Embora, enquanto vigentes os efeitos da decisão liminar, os contribuintes notificados encontrem-se em situação de regularidade fiscal e nenhuma medida coercitiva para o pagamento dos débitos possa ser adotada pelo Fisco, o estudo sobre a situação de legalidade da autuação mostra-se altamente relevante, vez que o Fisco catarinense, ao autuar consumidores de energia elétrica para pagamento do ICMS sobre a Tusd e Tust, extrapola os critérios de sujeição passiva legalmente previstos, incorrendo, assim, em vício de ilegalidade.

É de se lembrar, iniciando-se a exposição da matéria, que na seara tributária a sujeição passiva se configura em face da leitura conjunta dos artigos 119 e 121 do Código Tributário Nacional, estabelecendo-se entre a pessoa jurídica de Direito Público titular da competência para instituir e exigir o tributo e a pessoa que, por manter relação com o respectivo fato gerador do imposto, ocupa a posição de devedor da obrigação tributária.

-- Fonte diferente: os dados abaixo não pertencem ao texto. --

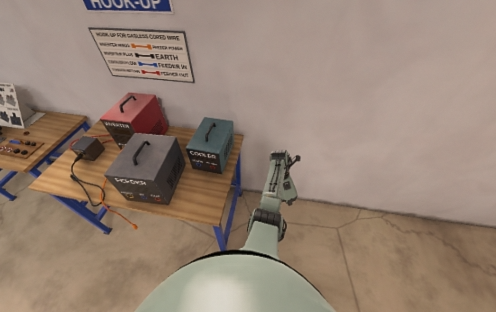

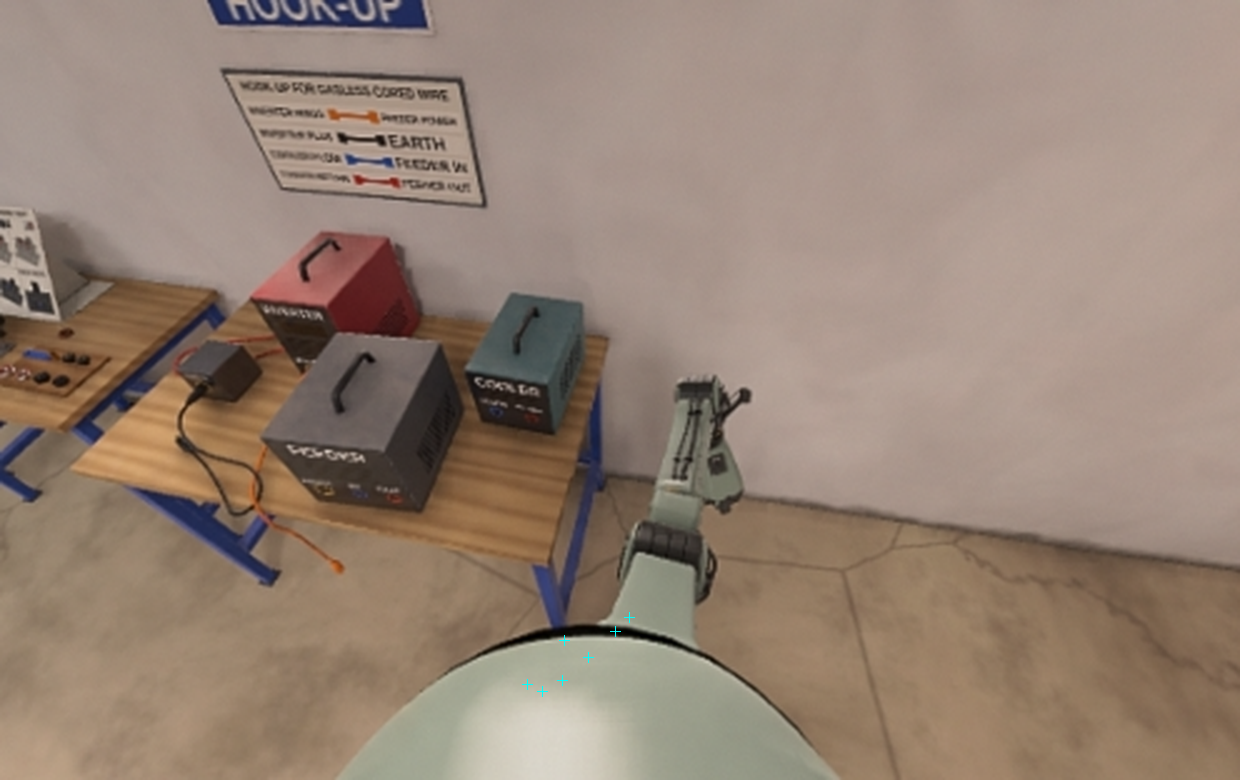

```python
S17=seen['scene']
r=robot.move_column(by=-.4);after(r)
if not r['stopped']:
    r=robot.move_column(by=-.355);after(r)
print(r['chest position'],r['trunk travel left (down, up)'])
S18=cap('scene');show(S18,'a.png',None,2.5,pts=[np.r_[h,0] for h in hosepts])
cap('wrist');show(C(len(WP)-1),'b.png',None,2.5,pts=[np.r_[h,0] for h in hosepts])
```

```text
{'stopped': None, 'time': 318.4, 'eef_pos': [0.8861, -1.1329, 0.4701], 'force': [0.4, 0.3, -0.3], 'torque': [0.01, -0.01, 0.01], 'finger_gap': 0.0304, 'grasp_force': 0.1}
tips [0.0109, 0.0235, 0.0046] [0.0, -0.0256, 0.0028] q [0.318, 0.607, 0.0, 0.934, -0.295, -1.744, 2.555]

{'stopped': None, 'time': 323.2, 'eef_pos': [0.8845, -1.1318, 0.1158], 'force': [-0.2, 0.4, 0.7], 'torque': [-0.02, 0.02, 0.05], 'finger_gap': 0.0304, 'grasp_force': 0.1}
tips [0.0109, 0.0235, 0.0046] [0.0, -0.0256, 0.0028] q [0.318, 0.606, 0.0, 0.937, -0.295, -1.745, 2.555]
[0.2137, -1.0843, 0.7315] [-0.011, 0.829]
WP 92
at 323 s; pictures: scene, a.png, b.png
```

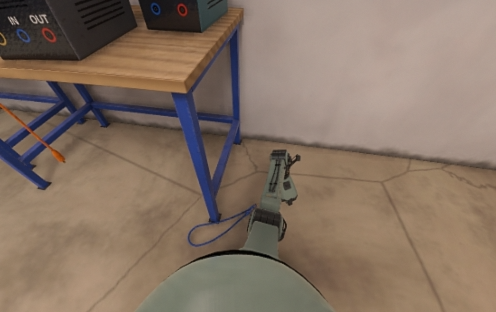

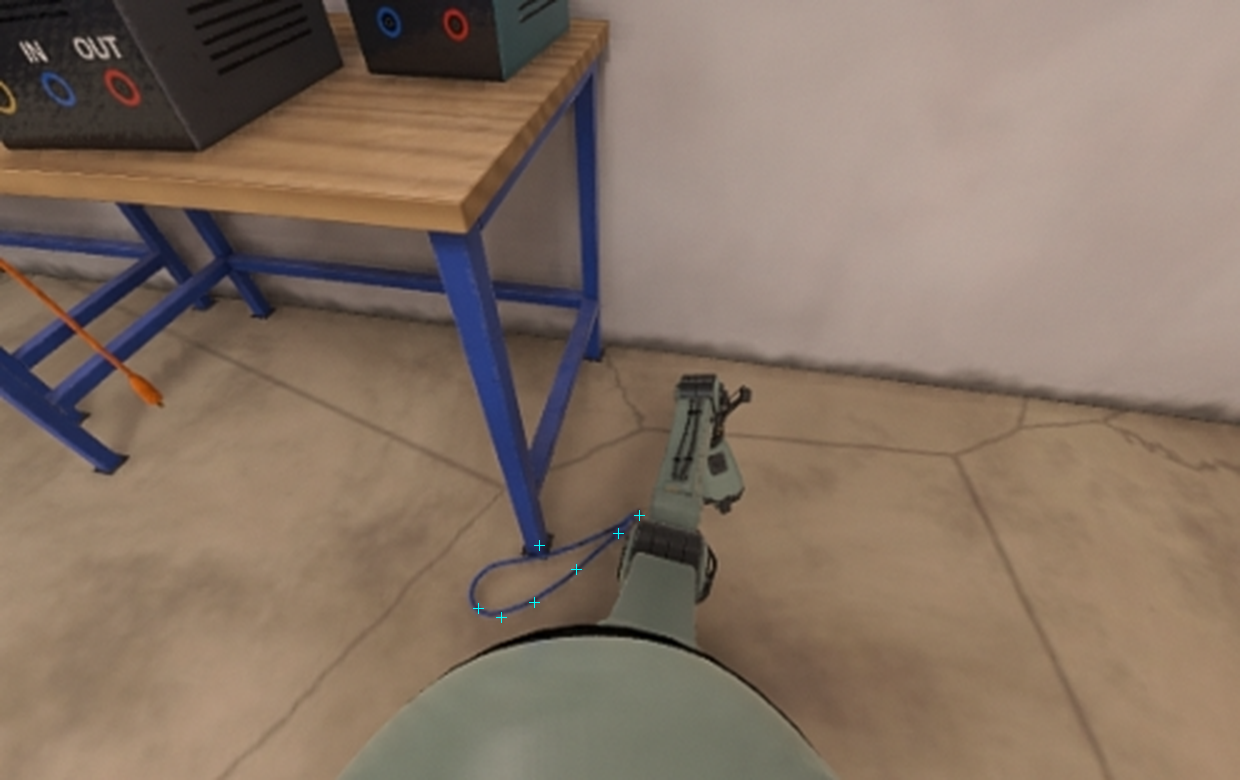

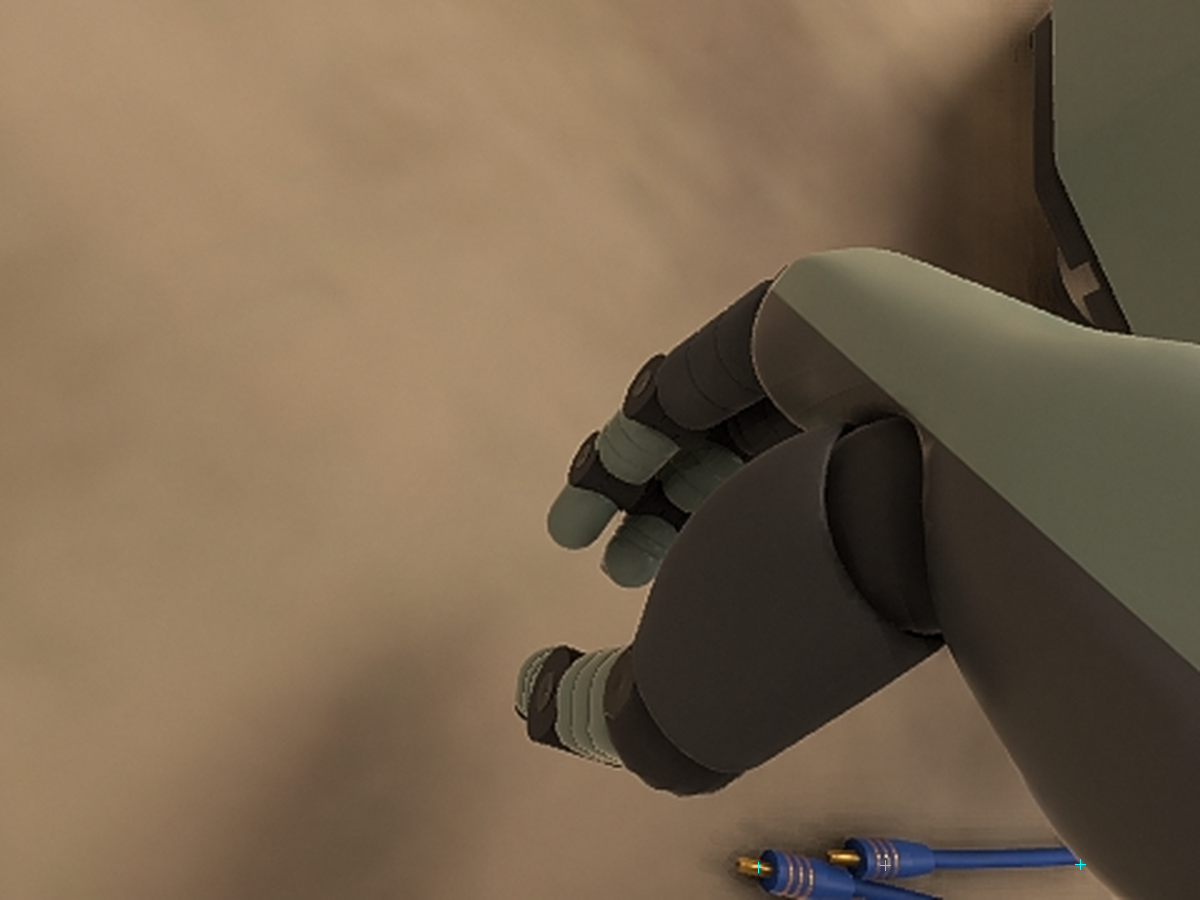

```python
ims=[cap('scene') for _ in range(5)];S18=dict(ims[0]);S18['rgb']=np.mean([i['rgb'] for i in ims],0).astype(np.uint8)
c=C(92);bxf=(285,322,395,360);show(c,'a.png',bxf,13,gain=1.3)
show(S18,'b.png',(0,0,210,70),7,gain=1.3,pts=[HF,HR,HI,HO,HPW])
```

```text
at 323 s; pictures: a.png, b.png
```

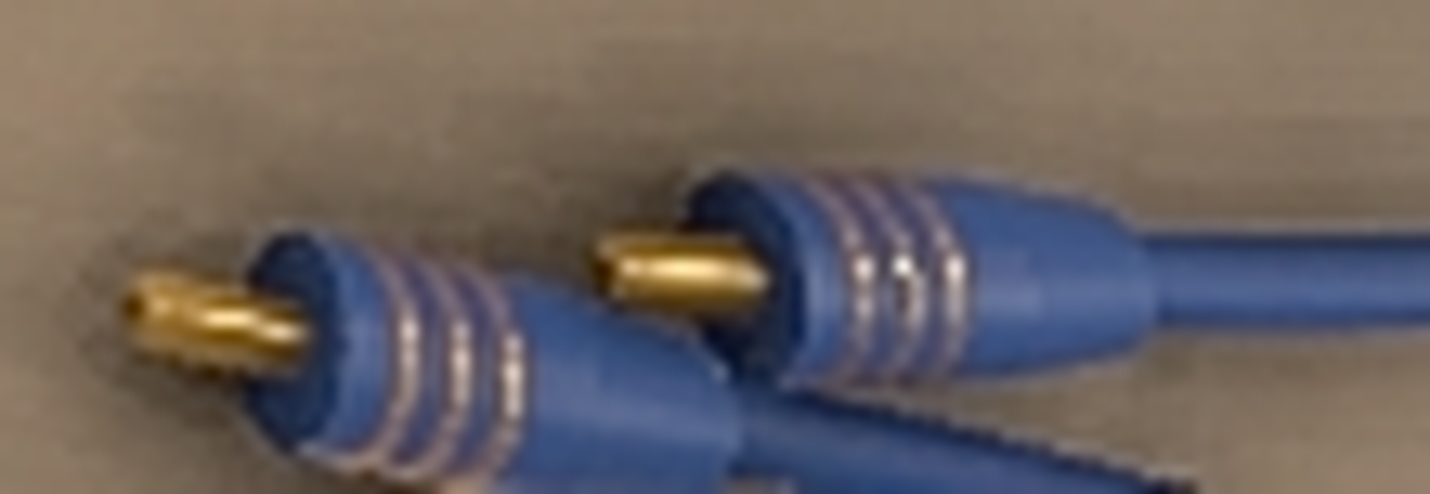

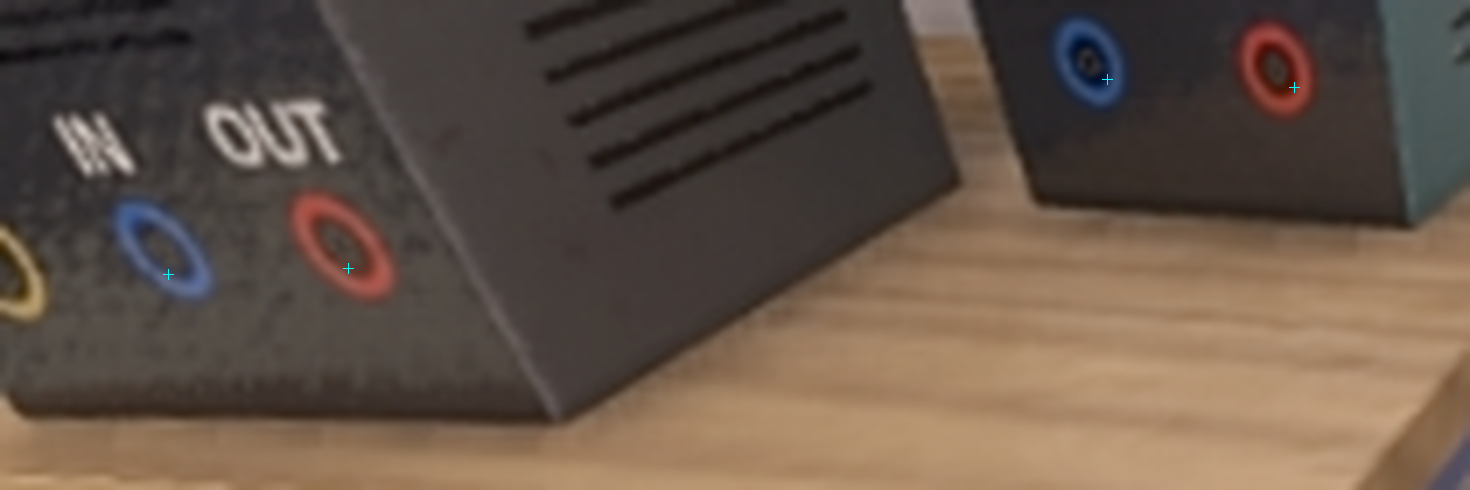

Em tema de ICMS, à luz do que dispõe a Lei Complementar 87/1996, o contribuinte do imposto “[...] é qualquer pessoa, física ou jurídica, que realize, com habitualidade ou em volume que caracterize intuito comercial, operações de circulação de mercadoria ou prestações de serviços de transporte interestadual e intermunicipal e de comunicação [...] (artigo 4º)".

Nota-se, nesses termos, que a obrigação de pagar o tributo incumbe àquele que se encontre em situação legalmente prevista como necessária e suficiente para a formação do vínculo obrigacional tributário. Daí falar-se, então, que o sujeito passivo é o contribuinte ou responsável de direito da obrigação tributária.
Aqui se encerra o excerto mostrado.